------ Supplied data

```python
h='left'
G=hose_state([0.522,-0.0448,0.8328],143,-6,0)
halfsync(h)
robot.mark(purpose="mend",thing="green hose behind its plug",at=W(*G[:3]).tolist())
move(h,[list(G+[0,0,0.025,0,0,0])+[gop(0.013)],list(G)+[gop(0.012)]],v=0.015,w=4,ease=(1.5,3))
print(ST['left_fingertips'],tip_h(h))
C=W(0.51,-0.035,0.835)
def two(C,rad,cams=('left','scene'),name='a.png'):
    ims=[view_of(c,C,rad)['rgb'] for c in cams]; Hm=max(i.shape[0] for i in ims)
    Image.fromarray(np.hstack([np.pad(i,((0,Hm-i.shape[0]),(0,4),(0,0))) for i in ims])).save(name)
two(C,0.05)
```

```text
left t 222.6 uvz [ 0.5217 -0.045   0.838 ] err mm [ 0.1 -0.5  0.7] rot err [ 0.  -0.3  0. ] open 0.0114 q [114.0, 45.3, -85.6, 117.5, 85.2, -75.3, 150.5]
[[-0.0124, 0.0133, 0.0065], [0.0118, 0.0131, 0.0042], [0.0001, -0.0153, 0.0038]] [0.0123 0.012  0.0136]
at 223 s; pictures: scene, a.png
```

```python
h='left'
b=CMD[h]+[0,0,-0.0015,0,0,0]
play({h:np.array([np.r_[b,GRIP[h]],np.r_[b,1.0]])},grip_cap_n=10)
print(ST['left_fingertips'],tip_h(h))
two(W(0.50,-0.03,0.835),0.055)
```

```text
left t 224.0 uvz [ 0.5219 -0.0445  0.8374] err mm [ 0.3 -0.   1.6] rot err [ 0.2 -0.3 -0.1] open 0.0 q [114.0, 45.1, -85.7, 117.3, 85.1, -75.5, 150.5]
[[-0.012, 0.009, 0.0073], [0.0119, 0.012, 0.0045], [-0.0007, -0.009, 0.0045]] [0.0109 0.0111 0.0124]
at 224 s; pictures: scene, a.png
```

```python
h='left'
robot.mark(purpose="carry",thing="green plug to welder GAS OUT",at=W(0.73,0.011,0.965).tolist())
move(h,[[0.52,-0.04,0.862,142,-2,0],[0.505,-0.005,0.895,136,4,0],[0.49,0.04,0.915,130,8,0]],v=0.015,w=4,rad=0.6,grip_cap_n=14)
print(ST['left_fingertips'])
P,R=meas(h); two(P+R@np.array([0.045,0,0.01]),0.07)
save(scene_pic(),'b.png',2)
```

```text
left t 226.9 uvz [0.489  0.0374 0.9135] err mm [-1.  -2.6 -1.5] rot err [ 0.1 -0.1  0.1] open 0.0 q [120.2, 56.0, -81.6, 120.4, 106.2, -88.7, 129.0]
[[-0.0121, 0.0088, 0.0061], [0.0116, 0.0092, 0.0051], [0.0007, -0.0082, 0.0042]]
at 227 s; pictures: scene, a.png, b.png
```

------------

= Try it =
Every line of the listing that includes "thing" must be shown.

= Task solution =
robot.mark(purpose="mend",thing="green hose behind its plug",at=W(*G[:3]).tolist())
robot.mark(purpose="carry",thing="green plug to welder GAS OUT",at=W(0.73,0.011,0.965).tolist())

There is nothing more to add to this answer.